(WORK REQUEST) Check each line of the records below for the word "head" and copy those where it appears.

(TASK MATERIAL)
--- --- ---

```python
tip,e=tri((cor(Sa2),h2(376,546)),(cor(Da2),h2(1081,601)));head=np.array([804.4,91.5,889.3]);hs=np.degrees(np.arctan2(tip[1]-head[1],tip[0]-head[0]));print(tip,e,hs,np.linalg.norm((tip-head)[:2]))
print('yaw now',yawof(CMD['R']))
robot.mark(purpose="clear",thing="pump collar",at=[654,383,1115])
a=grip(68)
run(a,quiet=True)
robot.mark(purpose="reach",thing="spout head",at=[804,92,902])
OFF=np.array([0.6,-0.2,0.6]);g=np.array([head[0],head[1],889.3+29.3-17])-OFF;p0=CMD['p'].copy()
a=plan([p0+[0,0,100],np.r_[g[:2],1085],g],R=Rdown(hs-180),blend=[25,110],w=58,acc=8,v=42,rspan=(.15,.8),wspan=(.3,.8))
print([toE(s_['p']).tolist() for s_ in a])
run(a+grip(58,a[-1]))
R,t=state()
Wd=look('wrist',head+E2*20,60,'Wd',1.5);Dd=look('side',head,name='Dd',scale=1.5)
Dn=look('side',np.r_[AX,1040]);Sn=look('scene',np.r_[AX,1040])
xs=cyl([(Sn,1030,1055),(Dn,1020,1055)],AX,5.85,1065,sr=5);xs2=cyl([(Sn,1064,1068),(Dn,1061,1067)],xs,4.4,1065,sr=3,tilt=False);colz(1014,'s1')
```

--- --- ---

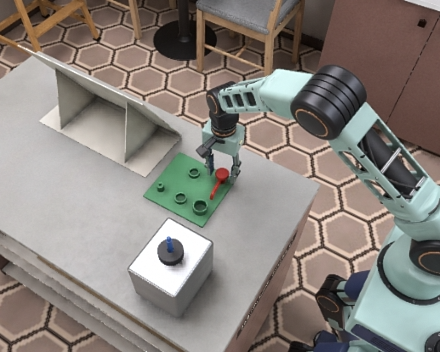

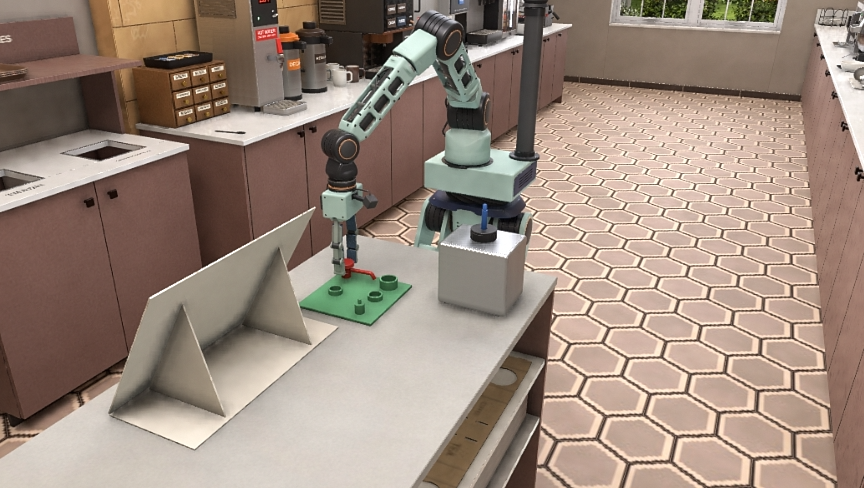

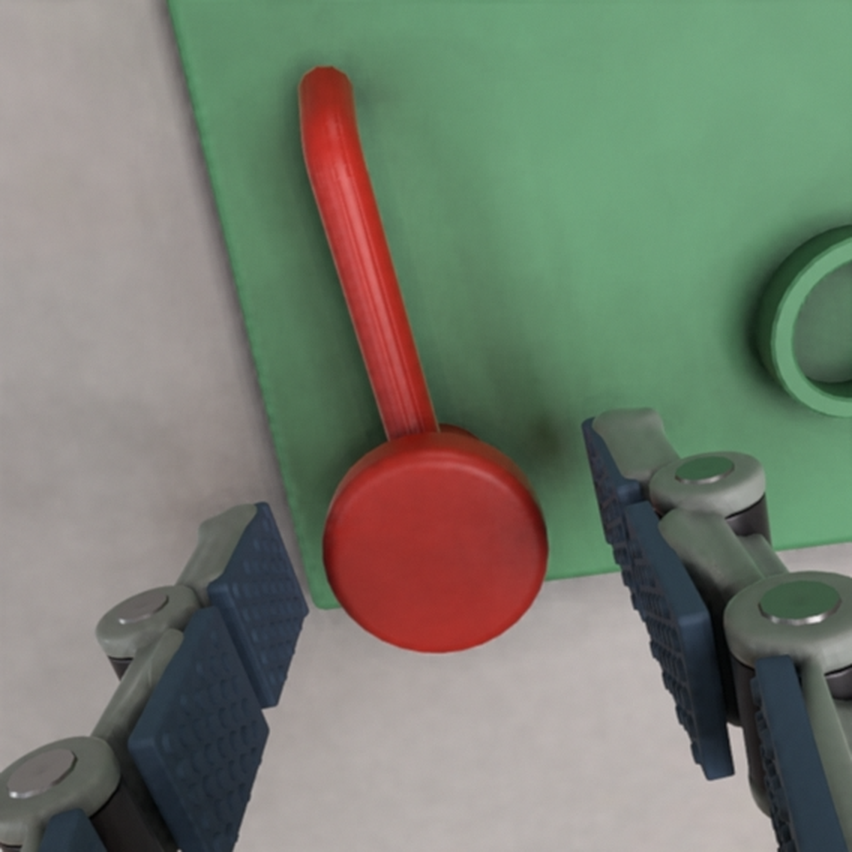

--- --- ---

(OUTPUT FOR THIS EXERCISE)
tip,e=tri((cor(Sa2),h2(376,546)),(cor(Da2),h2(1081,601)));head=np.array([804.4,91.5,889.3]);hs=np.degrees(np.arctan2(tip[1]-head[1],tip[0]-head[0]));print(tip,e,hs,np.linalg.norm((tip-head)[:2]))
robot.mark(purpose="reach",thing="spout head",at=[804,92,902])
OFF=np.array([0.6,-0.2,0.6]);g=np.array([head[0],head[1],889.3+29.3-17])-OFF;p0=CMD['p'].copy()
Wd=look('wrist',head+E2*20,60,'Wd',1.5);Dd=look('side',head,name='Dd',scale=1.5)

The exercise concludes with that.